The cell migration assay results showed that the number of HepG2 cells passing through the membrane filter in the QHF intervention group was significantly reduced compared with that in the control group (P<0.05 or P<0.01), and the migration inhibition rate increased with concentration. It was therefore concluded that QHF exerted a marked concentration-dependent inhibitory effect on the ability of HepG2 cells to migrate. Compared with the control group, the number of cells migrating was significantly different in the groups exposed to various concentrations of QHF (P<0.05) (Fig. 2).

The cell invasion assay results were consistent with the migration assay results. Compared with the control group, QHF significantly reduced the number of HepG2 cells migrating through the membrane filter (P<0.05 or P<0.01), and the invasive inhibition rate increased with the increase in QHF concentration. Thus, QHF exhibited marked inhibitory activity against the invasive ability of HepG2 cells in a concentration-dependent manner. A statistically significant difference was detected in cell number between the various QHF concentrations (QHF1-3: 20, 40 and 80 µg/ml) (P<0.05) (Fig. 3).

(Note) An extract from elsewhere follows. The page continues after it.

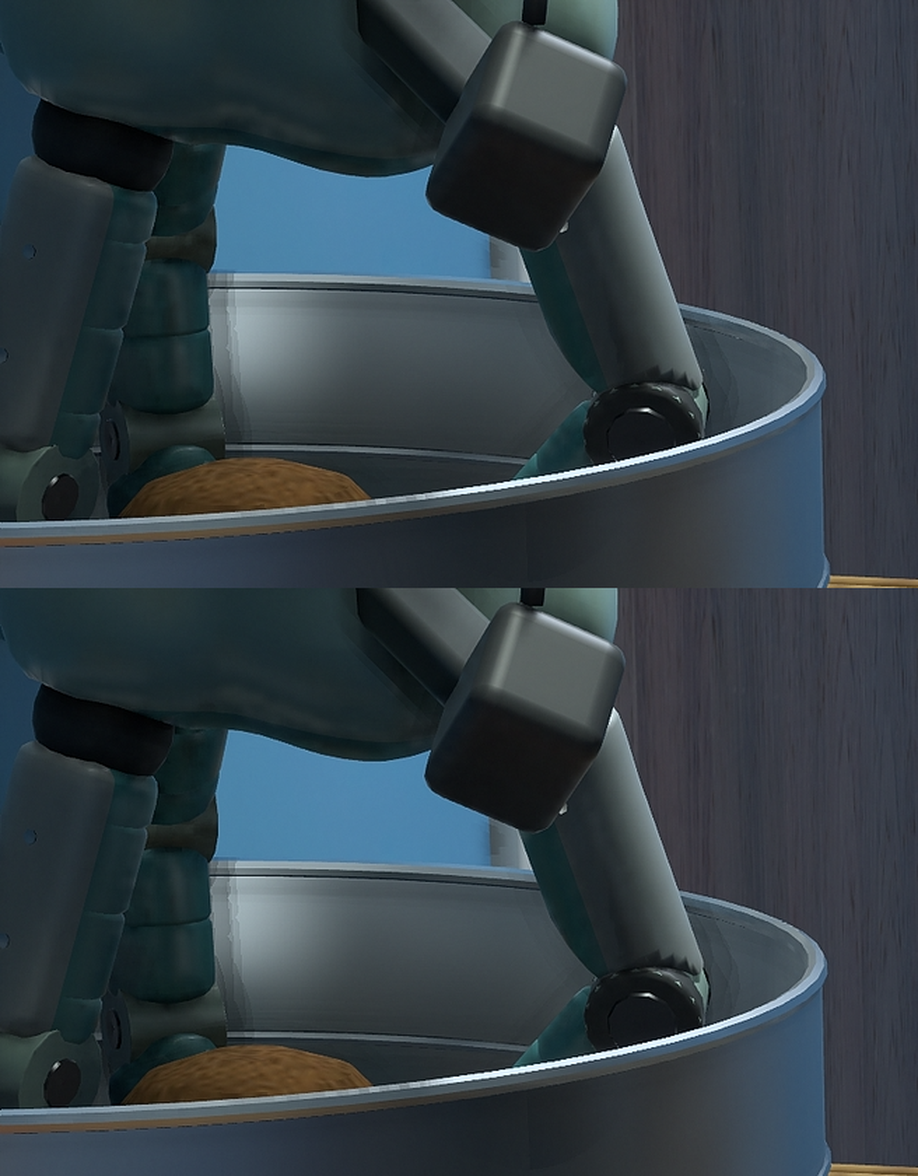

Using western blot analysis, it was demonstrated that, at 24 h after intervention, the expression levels of p-ERK were decreased significantly in the HepG2 cells treated with QHF compared with those in the control group cells, in a concentration-dependent manner (P<0.05); however, differences in the expression of ERK protein between the different experimental groups were not always detected. Overall the results suggest that QHF inhibits the ERK signaling pathway (Fig. 4).

The results of western blot analysis showed that the expression levels of p-p38 and p-JNK were significantly increased in the HepG2 cells exposed to QHF for 24 h compared with those in the control group cells, in a concentration-dependent manner (P<0.05); however, the total expression levels of p38 and JNK protein in each group were not obviously altered. The results indicate that QHF is able to activate the p38 and JNK signaling pathways (Figs. 5 and 6).

PD98059 is an ERK-specific inhibitor that blocks the ERK signaling pathway. SB203580 is a specific p38 inhibitor that is able to inhibit p38 activity by blocking p38 signaling pathways. SP600125 specifically inhibits the actions of JNK by blocking the JNK signaling pathway. The results of the cell invasion experiments indicated that, following the blockage of the ERK pathway, the activity of the ERK pathway was decreased significantly compared with that in the cells treated solely with QHF (15±3.54 vs. 25±4.12; P<0.05). ERK inhibitors thus appear to enhance the ability of QHF to inhibit liver cancer cell invasion. After blocking p38, and therefore the JNK signaling pathway, the number of cells passing through the membrane filters was increased significantly compared with the cells treated with QHF alone (53±7.84 (QHF4 + SB203580) vs. 25±4.12 (QHF4), 45±8.92 (QHF4 + PD98059) vs. 25±4.12). This difference was statistically significant (P<0.01) indicating that the inhibition of liver cancer cell invasion by QHF is partially reversed by the p38 and JNK inhibitors (Fig. 7).